Javakheti One Year after the August War13.08.2012

Date: October 2009    
Title: Javakheti One Year after the August War  
Author: Archil Abashidze, Assistant Professor, Ilia Chavchavadze State University
Donor: The paper is published with financial support of theThink Tank Fund of the Open Society Institute - Budapest. The opinions it contains are solely those of the author and do not reflect the position of the OSI TTF.  
Languages: Georgian, English 
Pages: 10 (Georgian), 11 (English)


Executive Summary 

Because of its ethnic composition, Javakheti1 is often considered a politically problematic region for Georgia. This situation is aggravated by severe social and economical conditions arising from the relatively harsh climate (cold winters) and economic underdevelopment which dates back to

the Soviet period.


After the Russian-Georgian war in August 2008, the region once again became the focus of political speculation. It was openly said in newspapers and public speeches of some politicians that there are anti-Georgian forces in the region seeking exploit existing problems in order to harm Georgian interests.

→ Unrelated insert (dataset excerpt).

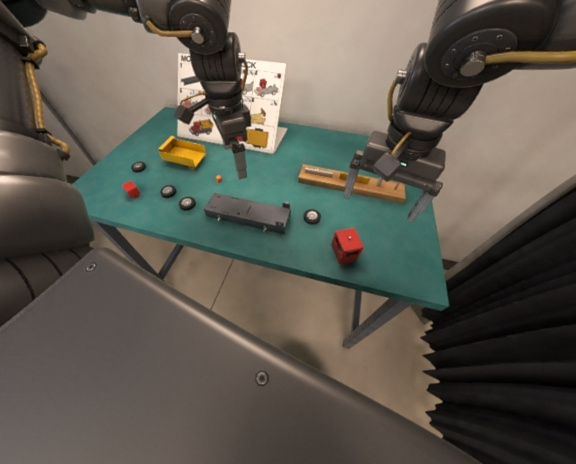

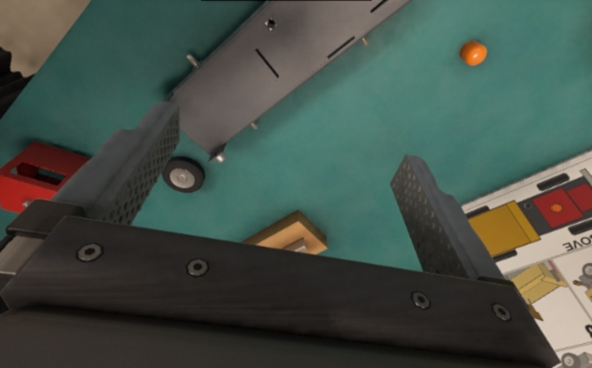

The present political analysis focuses on problem areas which were present in the region long before the 2008 war, including issues relating to the law-enforcement and judiciary systems; employment and migration; disputed churches and the repatriation of Muslim Meskhetians.


The analysis reveals that despite achievements in some areas, the majority of problems persist. The paper concludes with recommendations for the central and local authorities, and NGOs and international agencies working in the region.